The roses are describing the large red swelling of the lymph nodes.

The posies refer to the fact that many people believed that there was a large cloud of miasmas, infected air that would make you sick if you breathed it in; the posies had a pleasant smell that was supposed to hold the infected air away.

Before death, a person would experience a violent coughing fit after which death moved in to claim his victim.

Many people were too weak to get to the coughing part and they would suffer a much quicker and more merciful death.

This is an urban myth, or an old wives tale that refuses to die.

Ring a Ring o' Roses is a nursery rhyme or folksong and playground singing game. It first appeared in print in 1881, but it is reported that a version was already being sung to the current tune in the 1790s.
Many have associated the poem with the Great Plague of London in 1665, or with earlier outbreaks of Bubonic Plague in England.

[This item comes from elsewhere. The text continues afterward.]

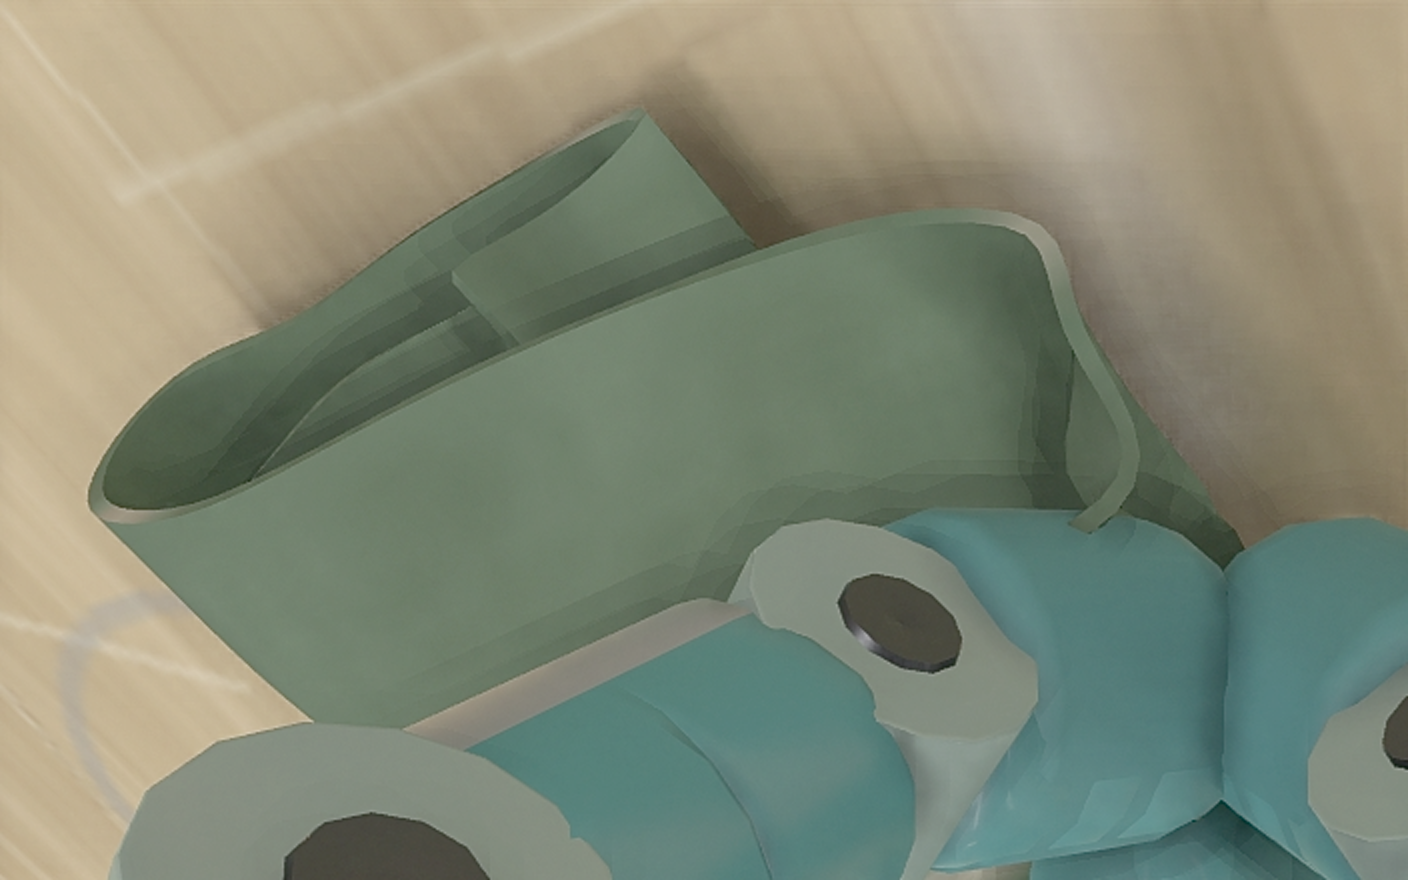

Interpreters of the rhyme before World War II make no mention of this, by 1951, however, it seems to have become well established as a theory for the form of the rhyme that had become standard in Britain.

But folklore scholars regard the theory as baseless for several reasons,

1. the late appearance of the explanation means that it has no tradition, only the value of its content,
2. the symptoms described do not fit especially well with the Great Plague,
3. the great variety of forms make it unlikely that the modern form is the most ancient one, and the words on which the interpretation are based are not found in many of the earliest records of the rhyme,
4. European and 19th century versions of the rhyme suggest that this 'fall' was not a literal falling down, but a curtsy or other form of bending movement that was common in other dramatic singing games.